A survey in April by Travel Leaders Group showed that 96.1% of American consumers indicated that the Zika virus has not affected their travel plans this year.

While that sounds very positive, the converse is that 3.9% of Americans did change their travel plans. A 3.9% drop in demand would have a fairly noticeable impact on occupancies, and data through April for the Caribbean hotel industry shows the effects already.

Coming off a strong 2015, and despite a very modest increase in supply, all of the key performance metrics are down.

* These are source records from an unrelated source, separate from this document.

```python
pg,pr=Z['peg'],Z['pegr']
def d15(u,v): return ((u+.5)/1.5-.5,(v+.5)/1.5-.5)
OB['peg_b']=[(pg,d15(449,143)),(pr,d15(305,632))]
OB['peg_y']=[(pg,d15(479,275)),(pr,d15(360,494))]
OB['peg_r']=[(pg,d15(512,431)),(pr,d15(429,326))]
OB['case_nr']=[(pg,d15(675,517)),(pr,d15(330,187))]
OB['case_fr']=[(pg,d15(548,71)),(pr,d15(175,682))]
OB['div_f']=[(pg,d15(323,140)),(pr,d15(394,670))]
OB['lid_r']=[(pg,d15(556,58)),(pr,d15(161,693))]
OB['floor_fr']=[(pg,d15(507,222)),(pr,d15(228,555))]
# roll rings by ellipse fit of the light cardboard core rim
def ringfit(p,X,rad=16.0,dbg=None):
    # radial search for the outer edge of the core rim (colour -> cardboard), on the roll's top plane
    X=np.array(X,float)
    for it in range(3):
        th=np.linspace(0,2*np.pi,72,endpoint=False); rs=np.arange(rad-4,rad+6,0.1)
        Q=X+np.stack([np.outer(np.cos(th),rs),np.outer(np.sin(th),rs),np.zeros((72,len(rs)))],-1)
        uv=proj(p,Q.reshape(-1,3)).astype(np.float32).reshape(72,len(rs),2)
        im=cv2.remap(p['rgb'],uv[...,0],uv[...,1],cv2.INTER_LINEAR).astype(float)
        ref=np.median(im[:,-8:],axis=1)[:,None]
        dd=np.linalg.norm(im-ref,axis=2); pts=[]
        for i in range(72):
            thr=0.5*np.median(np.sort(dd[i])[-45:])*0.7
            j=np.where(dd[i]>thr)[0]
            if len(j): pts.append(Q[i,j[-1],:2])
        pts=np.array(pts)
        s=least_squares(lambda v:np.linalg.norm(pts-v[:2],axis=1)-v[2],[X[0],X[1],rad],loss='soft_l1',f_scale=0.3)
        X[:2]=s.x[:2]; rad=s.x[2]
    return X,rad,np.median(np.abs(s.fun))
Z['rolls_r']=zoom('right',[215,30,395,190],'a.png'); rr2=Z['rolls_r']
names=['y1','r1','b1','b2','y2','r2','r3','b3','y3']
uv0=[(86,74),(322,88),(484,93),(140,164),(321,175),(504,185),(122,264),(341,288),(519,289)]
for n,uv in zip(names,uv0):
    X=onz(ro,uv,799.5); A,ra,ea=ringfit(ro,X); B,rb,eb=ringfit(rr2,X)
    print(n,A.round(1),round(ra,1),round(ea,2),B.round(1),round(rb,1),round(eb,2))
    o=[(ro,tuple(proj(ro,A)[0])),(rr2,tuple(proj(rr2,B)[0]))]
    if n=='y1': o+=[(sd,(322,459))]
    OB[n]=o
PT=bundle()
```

With close to half of the Caribbean demand base originating from the United States, we typically do not see such a sharp turn in performance unless the U.S. economy is in decline as well. While U.S. hotel performance through April hasn’t been robust, we continue to see respectable growth.

The disparity in trends prompted a more granular review of Caribbean data, which revealed some startling numbers through the first four months of 2016: 58% of hotels had occupancy declines with almost one quarter of hotels experiencing an occupancy slide of 8% or more; 47% of hotels had ADR declines; and 56% of hotels had RevPAR declines.

It’s important to note that a weakened Canadian dollar and an East Coast blizzard in January also had some negative impact, and the Easter shift usually creates positive lift in March, but the overriding issue dragging down performance appears to be Zika fears.